(ats) La Suisse se dote d'une Institution nationale des droits de l'homme (INDH). Après le Conseil des Etats, le National a donné mardi son feu vert par 136 voix contre 52 à ce nouvel organe prévu pour prendre le relais du Centre national de compétence pour les droits humains (CSDH).

La future institution apportera une analyse scientifique et indépendante des problèmes touchant aux droits humains en Suisse. Elle pérennisera le CSDH mis en place en 2011, en qualité de projet-pilote.

L'udc a bataillé seule contre la mise sur pied de cette nouvelle instance. "La Suisse compte déjà de nombreuses institutions qui s'occupent des droits humains", a relevé Yvette Estermann (UDC/LU). L'INDH représente un gaspillage de l'argent public, selon elle.

Pour Christine Badertscher (Vert-e-s/BE), l'INDH a au contraire son utilité en tant que passerelle entre l'Etat et la société civile. Elle peut ainsi faire office de médiation entre des investisseurs suisses et les droits humains en Chine, a-t-elle illustré.
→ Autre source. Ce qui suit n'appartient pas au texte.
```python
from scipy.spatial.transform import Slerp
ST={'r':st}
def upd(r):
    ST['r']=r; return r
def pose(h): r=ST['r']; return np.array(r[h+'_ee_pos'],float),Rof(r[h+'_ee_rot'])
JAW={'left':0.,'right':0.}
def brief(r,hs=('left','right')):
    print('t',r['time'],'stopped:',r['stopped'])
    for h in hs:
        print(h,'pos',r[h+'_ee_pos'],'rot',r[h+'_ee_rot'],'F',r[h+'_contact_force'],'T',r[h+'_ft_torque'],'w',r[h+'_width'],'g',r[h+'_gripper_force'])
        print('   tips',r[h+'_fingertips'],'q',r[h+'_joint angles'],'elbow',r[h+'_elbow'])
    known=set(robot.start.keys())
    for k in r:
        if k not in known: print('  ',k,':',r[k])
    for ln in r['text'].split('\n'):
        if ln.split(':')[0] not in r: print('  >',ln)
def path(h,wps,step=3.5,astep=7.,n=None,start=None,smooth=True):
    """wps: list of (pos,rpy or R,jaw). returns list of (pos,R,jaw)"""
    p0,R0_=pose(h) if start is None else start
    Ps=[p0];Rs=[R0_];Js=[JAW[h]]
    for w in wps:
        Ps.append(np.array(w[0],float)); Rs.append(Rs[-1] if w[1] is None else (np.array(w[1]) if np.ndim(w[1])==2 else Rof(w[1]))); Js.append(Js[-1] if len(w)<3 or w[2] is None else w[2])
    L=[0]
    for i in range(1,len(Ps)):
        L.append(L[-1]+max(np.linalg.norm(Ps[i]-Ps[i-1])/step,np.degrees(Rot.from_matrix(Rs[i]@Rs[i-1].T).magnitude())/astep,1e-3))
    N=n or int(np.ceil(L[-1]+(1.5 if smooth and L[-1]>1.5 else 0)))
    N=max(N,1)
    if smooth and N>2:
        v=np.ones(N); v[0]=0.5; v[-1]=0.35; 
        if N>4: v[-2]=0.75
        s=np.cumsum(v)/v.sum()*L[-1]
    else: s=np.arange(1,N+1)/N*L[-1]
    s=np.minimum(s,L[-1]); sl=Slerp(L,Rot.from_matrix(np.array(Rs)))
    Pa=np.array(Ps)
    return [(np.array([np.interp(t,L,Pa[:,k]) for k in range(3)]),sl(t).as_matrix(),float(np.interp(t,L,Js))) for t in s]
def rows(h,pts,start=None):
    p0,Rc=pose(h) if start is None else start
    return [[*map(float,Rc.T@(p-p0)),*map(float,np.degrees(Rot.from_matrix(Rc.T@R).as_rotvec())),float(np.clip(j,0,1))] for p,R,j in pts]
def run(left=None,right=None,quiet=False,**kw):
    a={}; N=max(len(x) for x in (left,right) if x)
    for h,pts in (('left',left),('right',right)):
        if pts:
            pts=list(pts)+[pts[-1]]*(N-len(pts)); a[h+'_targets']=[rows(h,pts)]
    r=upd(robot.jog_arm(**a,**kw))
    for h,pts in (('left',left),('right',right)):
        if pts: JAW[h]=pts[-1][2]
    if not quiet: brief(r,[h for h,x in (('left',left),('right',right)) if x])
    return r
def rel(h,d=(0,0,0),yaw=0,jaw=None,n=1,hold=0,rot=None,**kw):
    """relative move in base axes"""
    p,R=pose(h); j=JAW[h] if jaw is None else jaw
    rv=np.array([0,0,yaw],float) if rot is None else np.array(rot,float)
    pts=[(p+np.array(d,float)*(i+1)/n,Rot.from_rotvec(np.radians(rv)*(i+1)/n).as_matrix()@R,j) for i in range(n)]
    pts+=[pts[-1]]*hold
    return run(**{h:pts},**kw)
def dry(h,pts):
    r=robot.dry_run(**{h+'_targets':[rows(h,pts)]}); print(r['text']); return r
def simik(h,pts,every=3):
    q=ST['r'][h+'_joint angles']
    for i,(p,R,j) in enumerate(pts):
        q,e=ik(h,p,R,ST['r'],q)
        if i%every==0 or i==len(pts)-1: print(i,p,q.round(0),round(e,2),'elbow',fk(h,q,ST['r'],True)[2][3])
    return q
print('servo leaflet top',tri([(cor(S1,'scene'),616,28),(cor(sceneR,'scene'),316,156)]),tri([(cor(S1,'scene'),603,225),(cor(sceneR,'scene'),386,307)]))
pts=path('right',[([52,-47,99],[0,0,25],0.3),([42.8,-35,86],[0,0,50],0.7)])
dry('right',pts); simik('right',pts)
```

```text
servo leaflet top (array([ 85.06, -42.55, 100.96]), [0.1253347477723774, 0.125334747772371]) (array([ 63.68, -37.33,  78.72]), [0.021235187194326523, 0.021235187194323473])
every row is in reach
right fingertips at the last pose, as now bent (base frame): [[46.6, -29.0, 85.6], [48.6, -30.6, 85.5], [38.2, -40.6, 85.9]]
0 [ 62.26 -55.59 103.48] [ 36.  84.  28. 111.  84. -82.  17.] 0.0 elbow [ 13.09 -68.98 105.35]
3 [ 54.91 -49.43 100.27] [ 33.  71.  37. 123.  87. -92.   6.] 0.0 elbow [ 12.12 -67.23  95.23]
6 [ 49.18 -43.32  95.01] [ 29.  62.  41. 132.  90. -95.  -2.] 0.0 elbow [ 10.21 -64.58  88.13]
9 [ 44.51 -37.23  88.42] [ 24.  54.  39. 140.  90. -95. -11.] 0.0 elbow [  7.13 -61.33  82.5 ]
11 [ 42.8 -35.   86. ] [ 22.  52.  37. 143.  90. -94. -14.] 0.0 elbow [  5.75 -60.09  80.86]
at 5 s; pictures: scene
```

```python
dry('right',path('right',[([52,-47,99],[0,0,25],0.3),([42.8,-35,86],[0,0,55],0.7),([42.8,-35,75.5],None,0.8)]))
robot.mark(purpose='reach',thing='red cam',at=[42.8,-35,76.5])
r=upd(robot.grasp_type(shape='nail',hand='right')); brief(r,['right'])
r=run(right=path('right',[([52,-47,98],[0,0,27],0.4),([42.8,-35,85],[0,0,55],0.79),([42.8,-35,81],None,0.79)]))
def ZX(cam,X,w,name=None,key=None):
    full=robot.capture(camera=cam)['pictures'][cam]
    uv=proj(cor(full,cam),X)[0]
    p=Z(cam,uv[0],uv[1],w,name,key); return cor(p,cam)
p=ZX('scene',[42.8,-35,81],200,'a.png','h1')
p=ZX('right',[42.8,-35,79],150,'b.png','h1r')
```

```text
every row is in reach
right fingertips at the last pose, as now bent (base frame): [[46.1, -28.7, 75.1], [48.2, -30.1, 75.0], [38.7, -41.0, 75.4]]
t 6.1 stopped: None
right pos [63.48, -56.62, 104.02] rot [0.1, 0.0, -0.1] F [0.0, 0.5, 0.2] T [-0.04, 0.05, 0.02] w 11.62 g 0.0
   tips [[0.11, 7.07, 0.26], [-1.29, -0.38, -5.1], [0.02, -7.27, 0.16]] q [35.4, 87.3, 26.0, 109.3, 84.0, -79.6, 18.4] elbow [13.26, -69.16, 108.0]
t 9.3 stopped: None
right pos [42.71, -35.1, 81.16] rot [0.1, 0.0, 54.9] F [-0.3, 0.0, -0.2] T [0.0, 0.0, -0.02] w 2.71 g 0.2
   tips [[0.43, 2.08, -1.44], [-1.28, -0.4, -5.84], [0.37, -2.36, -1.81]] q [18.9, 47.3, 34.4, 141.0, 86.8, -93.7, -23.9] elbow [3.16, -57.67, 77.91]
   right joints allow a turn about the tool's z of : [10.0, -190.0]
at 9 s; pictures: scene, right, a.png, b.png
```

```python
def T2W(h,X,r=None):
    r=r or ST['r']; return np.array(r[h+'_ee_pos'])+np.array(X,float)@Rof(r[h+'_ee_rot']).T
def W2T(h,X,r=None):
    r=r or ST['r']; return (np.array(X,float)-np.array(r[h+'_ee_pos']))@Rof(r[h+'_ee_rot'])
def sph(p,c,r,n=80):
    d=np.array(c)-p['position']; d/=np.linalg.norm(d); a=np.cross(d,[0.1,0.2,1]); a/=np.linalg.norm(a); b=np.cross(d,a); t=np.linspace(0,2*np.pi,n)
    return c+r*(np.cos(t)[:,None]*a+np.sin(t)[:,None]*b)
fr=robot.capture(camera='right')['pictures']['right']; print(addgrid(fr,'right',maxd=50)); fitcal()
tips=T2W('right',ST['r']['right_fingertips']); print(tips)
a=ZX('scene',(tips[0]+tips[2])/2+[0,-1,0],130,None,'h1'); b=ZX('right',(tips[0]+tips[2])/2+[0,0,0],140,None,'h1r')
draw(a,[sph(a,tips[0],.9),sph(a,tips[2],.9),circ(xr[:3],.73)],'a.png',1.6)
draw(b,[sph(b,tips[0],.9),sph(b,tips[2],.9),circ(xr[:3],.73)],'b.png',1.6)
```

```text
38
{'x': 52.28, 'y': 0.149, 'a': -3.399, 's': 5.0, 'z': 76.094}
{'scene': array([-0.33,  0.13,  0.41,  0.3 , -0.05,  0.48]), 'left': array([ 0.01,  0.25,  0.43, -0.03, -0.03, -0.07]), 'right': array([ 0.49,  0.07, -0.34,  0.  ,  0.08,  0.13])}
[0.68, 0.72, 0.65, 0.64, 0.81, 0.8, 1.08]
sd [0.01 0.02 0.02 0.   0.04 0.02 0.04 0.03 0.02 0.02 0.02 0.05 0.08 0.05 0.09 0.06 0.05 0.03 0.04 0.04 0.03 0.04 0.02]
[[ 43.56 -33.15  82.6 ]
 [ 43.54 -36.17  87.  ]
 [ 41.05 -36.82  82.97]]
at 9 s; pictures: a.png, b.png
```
En Suisse aussi, il y a des choses à améliorer pour les droits humains, même si leur protection est d'un bon niveau, a argué le conseiller fédéral Ignazio Cassis. Il a cité en exemple les personnes âgées dans les EMS pour lesquelles il y a encore des choses à améliorer.

Suisse plus crédible

En se dotant d'une telle institution, la Suisse deviendrait aussi plus crédible lorsqu'elle invite d'autres pays à protéger les droits humains, a-t-il poursuivi. L'INDH renforcera enfin la Genève internationale. Des arguments qui ont convaincu: la proposition de l'UDC de ne pas entrer en matière a été rejetée par 135 voix contre 54.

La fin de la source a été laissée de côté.